Kadınlar ise büzgücüdürler. Kendi doğal başarı düzeylerinin altını
hedefleyerek, kendi olasılıklarının gerisinde kalırlar.
Sonuçta çoğu gölün kıyısından hiç ayrılmaz.
1970’te Horner şöyle yazıyor: ‘Araştırmaya katılan beyaz kadınların dile
getirdiği olumsuz tutumlar, 1964 araştırmasında bulunan yüzde 65’ten şimdilerde
yüzde 88.2’ye yükselmiştir.’
Rekabet isteyen şeylerden kaçan bazıları kendi geleceklerinin tümünü sabote
etmektedirler. En kötüsü de, yaşamlarına cinsel kimlik paniğinin yön verdiği
konusunda hiçbir düşüncelerinin olmamasıdır.”

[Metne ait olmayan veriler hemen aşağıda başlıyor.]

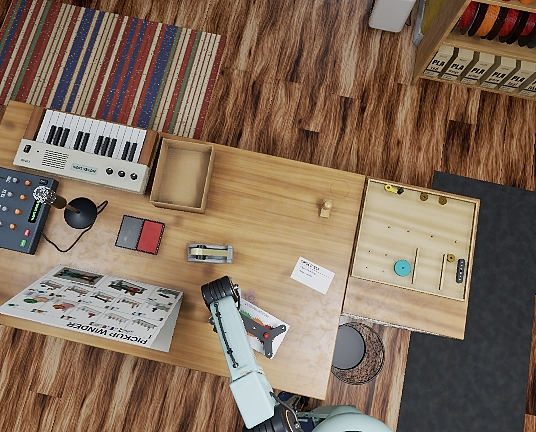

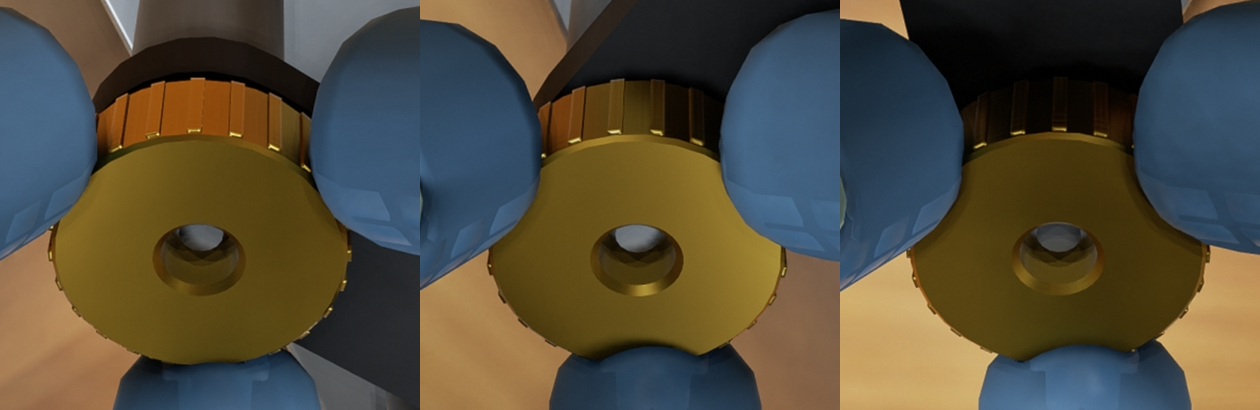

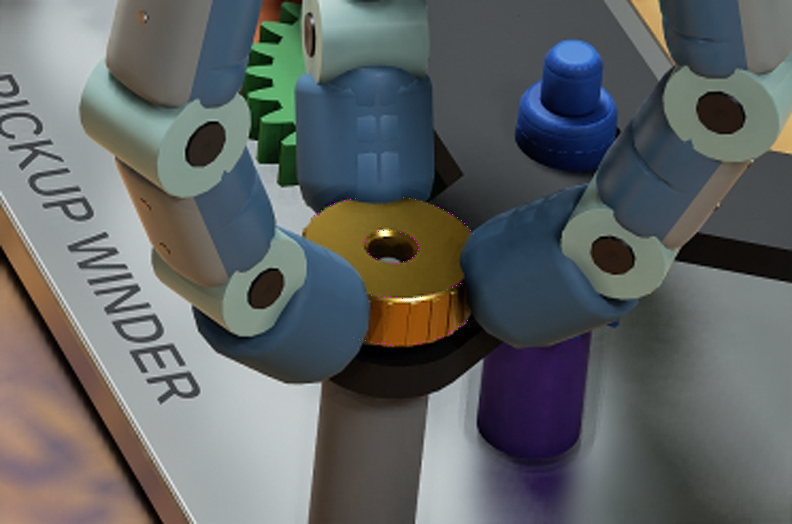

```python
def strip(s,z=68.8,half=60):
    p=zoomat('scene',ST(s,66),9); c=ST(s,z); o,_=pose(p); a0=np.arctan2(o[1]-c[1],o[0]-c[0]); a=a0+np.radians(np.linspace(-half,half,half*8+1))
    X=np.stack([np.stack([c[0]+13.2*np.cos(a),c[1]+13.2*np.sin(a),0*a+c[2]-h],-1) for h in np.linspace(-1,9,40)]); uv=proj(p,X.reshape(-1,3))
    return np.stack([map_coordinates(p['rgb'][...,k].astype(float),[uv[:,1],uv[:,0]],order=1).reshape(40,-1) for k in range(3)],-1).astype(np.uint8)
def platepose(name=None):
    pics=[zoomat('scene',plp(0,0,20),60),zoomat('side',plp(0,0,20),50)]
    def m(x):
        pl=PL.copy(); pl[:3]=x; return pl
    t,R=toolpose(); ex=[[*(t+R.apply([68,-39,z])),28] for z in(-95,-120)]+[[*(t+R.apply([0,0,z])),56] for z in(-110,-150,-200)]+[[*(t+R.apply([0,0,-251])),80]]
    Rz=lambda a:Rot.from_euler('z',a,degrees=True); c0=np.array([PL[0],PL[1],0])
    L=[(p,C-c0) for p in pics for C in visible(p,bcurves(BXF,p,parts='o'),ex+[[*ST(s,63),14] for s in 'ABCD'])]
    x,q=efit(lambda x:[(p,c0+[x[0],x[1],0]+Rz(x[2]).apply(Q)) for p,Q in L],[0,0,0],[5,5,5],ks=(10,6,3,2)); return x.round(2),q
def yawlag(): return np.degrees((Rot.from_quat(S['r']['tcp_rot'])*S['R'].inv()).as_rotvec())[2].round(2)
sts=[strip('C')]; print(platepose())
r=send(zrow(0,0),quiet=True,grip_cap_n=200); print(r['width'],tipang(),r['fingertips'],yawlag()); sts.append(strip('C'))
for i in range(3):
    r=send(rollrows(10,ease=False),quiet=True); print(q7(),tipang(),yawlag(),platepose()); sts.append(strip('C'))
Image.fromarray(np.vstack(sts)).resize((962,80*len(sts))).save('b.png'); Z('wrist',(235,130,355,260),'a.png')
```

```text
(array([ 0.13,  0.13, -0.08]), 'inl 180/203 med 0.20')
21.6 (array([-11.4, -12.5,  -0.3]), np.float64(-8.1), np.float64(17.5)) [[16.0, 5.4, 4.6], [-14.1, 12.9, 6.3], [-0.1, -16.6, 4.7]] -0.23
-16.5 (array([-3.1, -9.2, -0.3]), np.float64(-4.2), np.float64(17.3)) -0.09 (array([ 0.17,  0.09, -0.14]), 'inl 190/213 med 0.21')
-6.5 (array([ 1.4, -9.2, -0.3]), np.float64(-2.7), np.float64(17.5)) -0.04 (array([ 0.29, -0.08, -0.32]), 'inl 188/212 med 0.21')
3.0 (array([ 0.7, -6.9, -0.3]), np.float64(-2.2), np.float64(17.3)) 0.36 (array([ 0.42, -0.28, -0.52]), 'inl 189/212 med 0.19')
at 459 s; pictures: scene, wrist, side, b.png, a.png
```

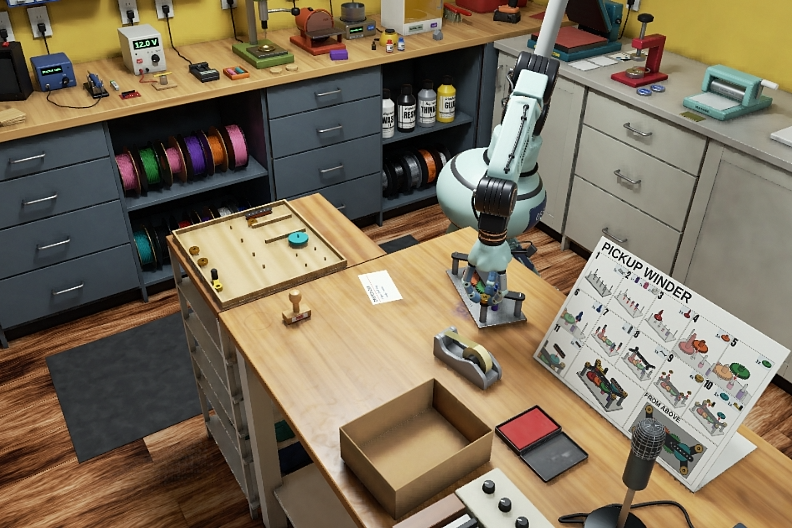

Amerika gibi bireysel özgürlüklerin alabildiğine geliştiği bir ülkede durum bu
kadar çarpıcı bir kişilik köreltilmesini, bilinç karartılmasını resmediyorken,
Doğu toplumlarında durum nedir diye sormaya gerek var mıdır? Hindistan’da, ev
işlerine giden kadınlar, evin bekâr gençlerinin cinsel gereksinmelerini de
karşılamak zorundalar. Bu bir gelenek olarak geniş kabul görmüştür. Sözde İslam
toplumlarında ise durum daha da acıklıdır. Peçenin altına gizlenmiş yaşamlar
trajik ve gizli öyküler barındırır ama kimseye anlatıl(a)maz. Yaşamlar hiç olup
gider, adı konmamış bu insanlık suçu için etkili bir tek ses duyulmaz.
İnsanlık böyle böyle dibe vurmuştur. Ayağa kalkması için toplumlardaki bütün
sömürü çarklarının kırılması, ezilen her bireyin örgütlü bir dayanışmayla ayağa
kalkması gerekir. Bana sorarsanız, bunun öncüsü de kadınlar olmalıdır. Aksi
durumda umut sürekli ertelenerek ütopya uzaklıklarında ancak barınabilecektir.
Göz kamaşmasına razı olup ‘mağaradan’ çıkma zamanıdır.